Bologna Pride: il delirio del vescovo di Imola
Editoriale. Un attacco alla società
di Tommaso Ghirelli, vescovo di ImolaPerché la lobby degli omosessuali attacca la Chiesa e in particolare alcuni vescovi? A prima vista, l'anticlericalismo volgare che nel gay pride svoltosi sabato a Bologna ha occupato tanto spazio non è altro che una reazione di difesa nei confronti dell'autorità ecclesiastica più intransigente e coraggiosa, impersonata dall'Arcivescovo di Bologna. In realtà, le cose stanno ben diversamente. Siamo infatti di fronte non ad un movimento per i diritti civili, ma ad un movimento che si propone di sovvertire l'ordine sociale nel suo insieme, per prendere il potere. La lobby degli omosessuali - che ha carattere transnazionale - non attacca le istituzioni degli stati, ma le radici della società civile, costituite dalle famiglie. Delle famiglie poi non critica più l'autoritarismo, ma la stessa fondamentale relazione di complementarietà tra i sessi.

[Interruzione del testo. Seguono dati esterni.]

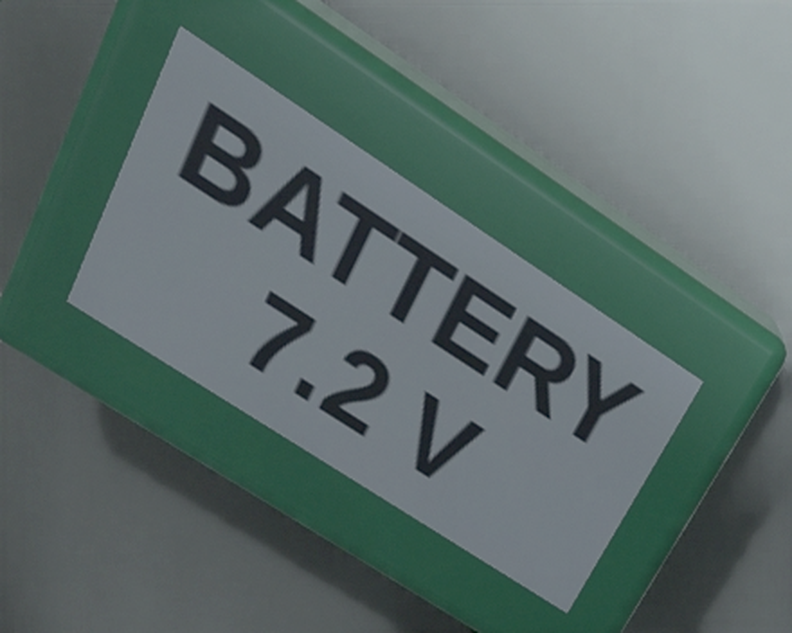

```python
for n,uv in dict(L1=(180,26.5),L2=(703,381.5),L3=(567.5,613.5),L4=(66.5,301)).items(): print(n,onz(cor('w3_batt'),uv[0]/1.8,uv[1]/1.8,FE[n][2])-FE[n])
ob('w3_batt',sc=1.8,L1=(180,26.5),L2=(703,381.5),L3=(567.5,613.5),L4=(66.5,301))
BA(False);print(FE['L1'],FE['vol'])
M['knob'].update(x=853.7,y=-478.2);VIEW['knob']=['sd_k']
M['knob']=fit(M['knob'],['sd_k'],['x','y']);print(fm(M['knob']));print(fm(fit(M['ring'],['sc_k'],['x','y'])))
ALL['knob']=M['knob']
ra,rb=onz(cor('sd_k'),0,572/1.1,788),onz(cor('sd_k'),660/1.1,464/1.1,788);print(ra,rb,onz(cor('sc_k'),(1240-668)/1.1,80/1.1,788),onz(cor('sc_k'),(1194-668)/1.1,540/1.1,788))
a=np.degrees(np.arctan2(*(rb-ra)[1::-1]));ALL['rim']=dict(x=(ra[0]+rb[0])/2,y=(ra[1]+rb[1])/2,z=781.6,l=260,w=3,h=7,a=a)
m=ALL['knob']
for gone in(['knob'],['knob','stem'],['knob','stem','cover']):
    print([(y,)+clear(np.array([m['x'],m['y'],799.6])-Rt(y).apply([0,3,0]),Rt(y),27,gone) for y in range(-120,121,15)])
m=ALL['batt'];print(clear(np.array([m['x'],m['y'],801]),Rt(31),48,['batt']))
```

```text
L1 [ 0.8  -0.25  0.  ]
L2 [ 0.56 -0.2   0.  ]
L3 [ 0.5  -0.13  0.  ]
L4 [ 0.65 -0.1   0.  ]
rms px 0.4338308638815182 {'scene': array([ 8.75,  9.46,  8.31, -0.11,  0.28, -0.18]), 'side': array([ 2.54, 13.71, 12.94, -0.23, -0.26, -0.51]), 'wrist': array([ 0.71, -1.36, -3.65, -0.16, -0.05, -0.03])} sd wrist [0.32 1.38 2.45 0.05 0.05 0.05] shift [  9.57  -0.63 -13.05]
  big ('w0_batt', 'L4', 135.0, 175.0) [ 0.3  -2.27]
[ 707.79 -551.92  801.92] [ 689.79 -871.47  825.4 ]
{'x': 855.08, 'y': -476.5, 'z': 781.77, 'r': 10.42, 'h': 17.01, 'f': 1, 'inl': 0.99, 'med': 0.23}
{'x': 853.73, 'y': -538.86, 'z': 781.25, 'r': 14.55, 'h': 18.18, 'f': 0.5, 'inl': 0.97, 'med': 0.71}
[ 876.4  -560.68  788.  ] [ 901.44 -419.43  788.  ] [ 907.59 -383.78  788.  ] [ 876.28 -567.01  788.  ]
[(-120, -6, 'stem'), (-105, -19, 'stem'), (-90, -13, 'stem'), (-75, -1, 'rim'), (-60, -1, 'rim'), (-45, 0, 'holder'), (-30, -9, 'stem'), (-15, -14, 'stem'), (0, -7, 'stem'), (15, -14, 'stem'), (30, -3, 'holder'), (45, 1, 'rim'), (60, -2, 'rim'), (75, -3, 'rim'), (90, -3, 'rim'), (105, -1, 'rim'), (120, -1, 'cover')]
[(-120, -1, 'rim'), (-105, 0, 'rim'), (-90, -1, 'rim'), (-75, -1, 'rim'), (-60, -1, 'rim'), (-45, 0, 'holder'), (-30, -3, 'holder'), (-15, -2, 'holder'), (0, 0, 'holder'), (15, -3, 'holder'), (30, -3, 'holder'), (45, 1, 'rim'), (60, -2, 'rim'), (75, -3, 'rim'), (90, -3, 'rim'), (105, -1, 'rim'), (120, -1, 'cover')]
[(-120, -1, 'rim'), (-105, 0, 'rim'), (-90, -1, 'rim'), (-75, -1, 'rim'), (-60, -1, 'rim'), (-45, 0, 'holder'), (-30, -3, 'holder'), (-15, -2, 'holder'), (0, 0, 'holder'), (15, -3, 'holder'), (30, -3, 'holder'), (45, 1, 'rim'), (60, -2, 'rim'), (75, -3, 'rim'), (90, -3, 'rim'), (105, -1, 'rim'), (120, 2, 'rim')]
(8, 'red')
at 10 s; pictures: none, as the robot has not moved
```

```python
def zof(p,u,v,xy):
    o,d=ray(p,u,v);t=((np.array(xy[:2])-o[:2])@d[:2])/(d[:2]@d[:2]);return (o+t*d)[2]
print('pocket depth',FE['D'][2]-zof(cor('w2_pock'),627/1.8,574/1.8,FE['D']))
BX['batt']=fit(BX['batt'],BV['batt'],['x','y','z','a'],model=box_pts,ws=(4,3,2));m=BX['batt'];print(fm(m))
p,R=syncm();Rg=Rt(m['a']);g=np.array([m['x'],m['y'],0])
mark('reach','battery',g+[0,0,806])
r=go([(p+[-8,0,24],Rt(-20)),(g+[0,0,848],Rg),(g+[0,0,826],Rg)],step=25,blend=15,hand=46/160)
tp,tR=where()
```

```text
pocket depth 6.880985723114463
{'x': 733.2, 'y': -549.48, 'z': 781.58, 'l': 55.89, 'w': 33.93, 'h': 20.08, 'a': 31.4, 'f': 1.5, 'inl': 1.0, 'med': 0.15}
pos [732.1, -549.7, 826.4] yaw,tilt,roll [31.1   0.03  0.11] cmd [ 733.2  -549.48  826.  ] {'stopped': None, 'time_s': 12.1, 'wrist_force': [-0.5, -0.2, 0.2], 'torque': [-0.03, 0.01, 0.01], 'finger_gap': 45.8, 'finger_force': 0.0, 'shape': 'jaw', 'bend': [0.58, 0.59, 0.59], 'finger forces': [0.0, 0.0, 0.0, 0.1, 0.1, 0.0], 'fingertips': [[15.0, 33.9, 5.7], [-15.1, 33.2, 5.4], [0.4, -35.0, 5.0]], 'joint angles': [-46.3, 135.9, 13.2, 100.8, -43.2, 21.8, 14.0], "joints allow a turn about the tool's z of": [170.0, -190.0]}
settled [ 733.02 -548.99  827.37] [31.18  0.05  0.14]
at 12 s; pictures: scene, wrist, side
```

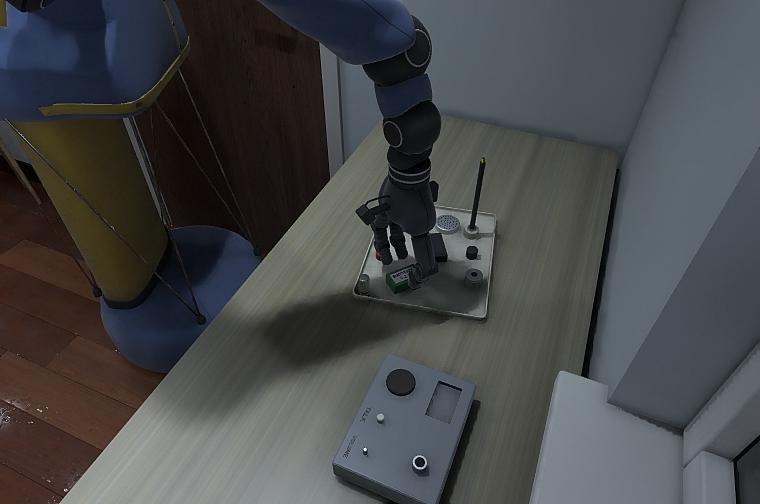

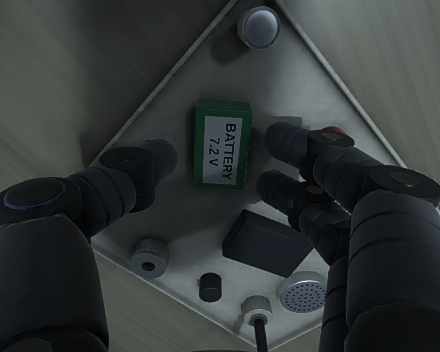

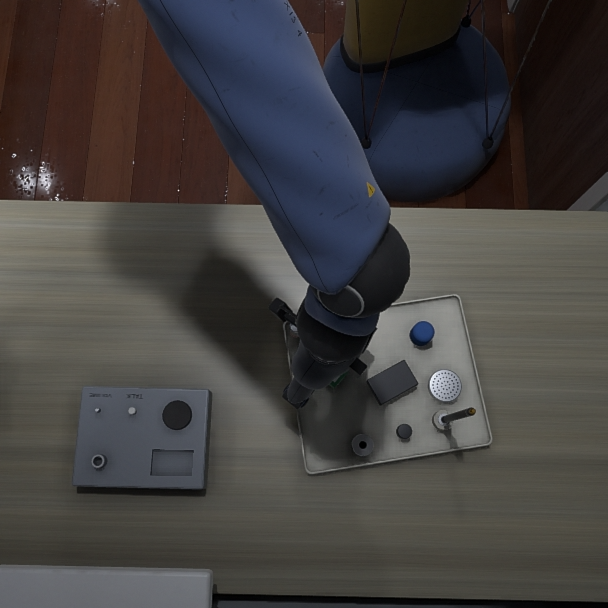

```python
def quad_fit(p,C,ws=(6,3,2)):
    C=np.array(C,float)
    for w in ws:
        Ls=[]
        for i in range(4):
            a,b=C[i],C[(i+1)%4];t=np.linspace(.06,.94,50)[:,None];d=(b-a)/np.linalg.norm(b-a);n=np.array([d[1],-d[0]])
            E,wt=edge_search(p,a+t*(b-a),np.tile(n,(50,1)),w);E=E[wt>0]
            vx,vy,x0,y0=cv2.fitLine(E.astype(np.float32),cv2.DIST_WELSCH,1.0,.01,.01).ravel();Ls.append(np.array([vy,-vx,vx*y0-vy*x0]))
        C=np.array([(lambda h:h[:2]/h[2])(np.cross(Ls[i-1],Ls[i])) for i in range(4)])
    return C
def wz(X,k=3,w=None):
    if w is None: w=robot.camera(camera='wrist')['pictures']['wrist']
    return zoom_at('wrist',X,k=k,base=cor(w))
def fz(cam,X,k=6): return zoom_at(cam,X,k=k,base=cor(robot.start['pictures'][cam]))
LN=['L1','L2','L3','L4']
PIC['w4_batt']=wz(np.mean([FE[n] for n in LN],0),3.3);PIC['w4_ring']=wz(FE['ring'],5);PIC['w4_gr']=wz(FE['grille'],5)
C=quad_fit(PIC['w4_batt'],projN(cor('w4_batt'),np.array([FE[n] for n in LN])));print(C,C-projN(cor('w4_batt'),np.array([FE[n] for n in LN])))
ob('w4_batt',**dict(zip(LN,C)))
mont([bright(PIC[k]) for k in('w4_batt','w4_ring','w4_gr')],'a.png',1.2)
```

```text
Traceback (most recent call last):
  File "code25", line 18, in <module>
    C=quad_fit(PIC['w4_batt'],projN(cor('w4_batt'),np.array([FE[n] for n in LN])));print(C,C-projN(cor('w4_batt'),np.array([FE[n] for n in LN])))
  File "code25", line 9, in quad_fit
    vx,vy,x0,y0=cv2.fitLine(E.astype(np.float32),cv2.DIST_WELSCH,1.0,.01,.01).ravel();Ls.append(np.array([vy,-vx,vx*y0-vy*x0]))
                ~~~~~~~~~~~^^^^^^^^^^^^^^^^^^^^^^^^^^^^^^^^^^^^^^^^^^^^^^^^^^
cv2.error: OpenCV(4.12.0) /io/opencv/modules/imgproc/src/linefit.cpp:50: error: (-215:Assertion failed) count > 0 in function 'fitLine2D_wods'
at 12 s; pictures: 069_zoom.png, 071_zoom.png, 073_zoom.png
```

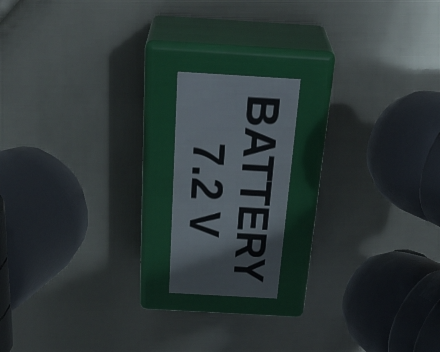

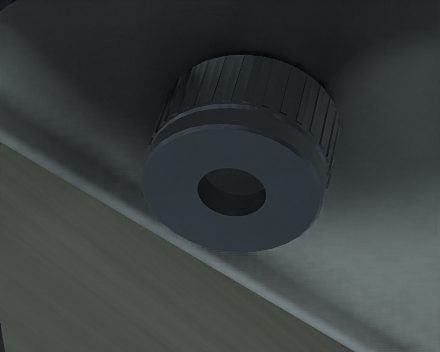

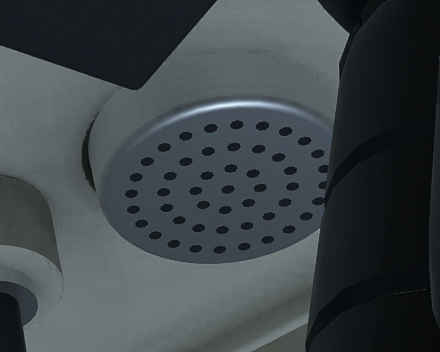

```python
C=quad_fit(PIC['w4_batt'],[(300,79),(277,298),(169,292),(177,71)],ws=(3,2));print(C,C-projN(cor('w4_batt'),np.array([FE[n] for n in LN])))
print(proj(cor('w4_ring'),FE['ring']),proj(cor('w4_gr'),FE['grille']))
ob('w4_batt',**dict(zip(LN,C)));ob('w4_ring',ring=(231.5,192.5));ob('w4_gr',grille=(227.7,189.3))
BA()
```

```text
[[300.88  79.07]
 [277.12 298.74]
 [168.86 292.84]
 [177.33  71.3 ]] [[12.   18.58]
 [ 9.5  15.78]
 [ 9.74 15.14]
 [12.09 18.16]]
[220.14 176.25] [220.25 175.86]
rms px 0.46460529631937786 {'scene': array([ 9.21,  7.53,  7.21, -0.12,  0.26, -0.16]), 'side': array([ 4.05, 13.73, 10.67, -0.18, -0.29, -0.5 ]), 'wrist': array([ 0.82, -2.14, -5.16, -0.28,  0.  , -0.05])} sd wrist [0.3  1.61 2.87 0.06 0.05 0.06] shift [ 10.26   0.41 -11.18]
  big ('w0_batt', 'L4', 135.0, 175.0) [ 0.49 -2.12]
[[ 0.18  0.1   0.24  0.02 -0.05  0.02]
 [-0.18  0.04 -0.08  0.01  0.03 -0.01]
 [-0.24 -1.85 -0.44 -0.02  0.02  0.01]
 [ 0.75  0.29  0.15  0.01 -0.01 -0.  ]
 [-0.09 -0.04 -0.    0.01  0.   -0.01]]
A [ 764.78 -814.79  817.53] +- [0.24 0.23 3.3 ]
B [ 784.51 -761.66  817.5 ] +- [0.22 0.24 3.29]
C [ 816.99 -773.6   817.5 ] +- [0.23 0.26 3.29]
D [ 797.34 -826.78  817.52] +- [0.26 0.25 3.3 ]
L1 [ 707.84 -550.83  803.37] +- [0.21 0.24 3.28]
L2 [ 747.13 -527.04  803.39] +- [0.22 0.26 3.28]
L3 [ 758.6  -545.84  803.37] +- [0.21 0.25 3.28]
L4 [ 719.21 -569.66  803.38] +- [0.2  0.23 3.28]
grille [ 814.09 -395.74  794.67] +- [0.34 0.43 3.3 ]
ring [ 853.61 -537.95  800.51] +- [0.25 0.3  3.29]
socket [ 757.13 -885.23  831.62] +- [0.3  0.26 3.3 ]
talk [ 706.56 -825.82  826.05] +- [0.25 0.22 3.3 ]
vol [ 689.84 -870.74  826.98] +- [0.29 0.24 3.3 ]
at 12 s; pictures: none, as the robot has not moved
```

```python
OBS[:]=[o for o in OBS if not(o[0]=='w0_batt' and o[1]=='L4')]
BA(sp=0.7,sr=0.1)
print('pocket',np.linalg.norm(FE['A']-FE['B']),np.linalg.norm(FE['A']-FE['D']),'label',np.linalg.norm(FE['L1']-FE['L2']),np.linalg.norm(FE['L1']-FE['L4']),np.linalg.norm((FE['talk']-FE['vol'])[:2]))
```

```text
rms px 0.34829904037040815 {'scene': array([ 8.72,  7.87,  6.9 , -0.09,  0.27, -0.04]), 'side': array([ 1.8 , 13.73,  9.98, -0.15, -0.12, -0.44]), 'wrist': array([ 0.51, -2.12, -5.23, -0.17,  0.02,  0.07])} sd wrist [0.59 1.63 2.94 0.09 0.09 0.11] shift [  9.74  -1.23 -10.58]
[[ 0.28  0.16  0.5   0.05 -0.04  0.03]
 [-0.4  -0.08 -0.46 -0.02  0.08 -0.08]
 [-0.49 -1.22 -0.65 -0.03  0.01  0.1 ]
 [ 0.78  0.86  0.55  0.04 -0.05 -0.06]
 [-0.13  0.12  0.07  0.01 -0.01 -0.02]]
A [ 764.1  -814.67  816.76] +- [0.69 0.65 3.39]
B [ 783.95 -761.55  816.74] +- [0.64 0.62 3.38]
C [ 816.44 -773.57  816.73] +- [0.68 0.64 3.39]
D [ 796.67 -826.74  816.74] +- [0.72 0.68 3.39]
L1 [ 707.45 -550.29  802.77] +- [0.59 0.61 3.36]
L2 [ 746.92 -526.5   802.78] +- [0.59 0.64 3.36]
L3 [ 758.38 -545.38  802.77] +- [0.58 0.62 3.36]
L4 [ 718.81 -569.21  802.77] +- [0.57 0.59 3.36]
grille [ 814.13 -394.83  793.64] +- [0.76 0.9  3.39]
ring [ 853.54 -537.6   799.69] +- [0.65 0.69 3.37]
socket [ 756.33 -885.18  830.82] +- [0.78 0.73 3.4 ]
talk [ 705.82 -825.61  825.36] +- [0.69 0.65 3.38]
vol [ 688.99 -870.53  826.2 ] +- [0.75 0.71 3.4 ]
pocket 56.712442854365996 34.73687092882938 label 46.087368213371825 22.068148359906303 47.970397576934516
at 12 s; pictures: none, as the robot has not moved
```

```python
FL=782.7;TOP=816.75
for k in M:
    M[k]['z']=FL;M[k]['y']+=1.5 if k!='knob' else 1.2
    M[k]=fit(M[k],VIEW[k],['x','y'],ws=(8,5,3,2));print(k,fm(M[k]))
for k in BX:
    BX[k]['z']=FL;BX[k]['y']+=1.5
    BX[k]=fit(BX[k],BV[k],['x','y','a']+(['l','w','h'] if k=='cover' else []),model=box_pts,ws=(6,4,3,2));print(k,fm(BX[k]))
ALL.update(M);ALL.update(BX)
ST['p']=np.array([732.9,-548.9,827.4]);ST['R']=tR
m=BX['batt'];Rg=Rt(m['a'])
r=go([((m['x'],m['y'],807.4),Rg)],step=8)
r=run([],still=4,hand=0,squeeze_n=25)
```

Mettere in discussione la differenza sessuale vuol dire infatti mettere in discussione la società, pretendendo che essa sia fondata sugli individui e non sulle relazioni interpersonali. Una volta indebolita la società, sarà più facile per la lobby estendere o riprendere l'occupazione delle sedi istituzionali. Siamo di fronte ad una tipica ma subdola scalata al potere, nella quale l'attacco alla Chiesa serve da copertura del vero obiettivo e del vero avversario, costituito non tanto dalle "gerarchie ecclesiastiche", quanto dalla società civile. L'autorità civile, invece di fare il verso alla rivendicazione dei diritti civili, dovrebbe preoccuparsi del potenziale distruttivo di una lobby che non si ispira ad un progetto sociale, ma alla destrutturazione della società. Dovrebbe inoltre essere grata alla Chiesa, che indirettamente difende la democrazia e le libertà civili. Dovrebbe dimostrare la propria solidarietà con il cardinal Carlo Caffarra, preso di mira in modo gratuito e squallido, non tanto perché è un uomo di Chiesa, ma perché è preso a pretesto, per un'azione eversiva che danneggia prima la società civile e poi - inevitabilmente - le istituzioni. L'opinione pubblica sia coraggiosa, nel mobilitarsi apertamente contro un'operazione che non può andare avanti con la neutralità o la comprensione della stampa.



Da persona con un cervello preferirei ribellarmi contro qualcuno che mi chiede di “sopprimere” la libertà di un pacifico gruppo di persone manifestanti piuttosto che contro quel fenomeno sul quale son state sparate parole e solo parole piene di rabbia.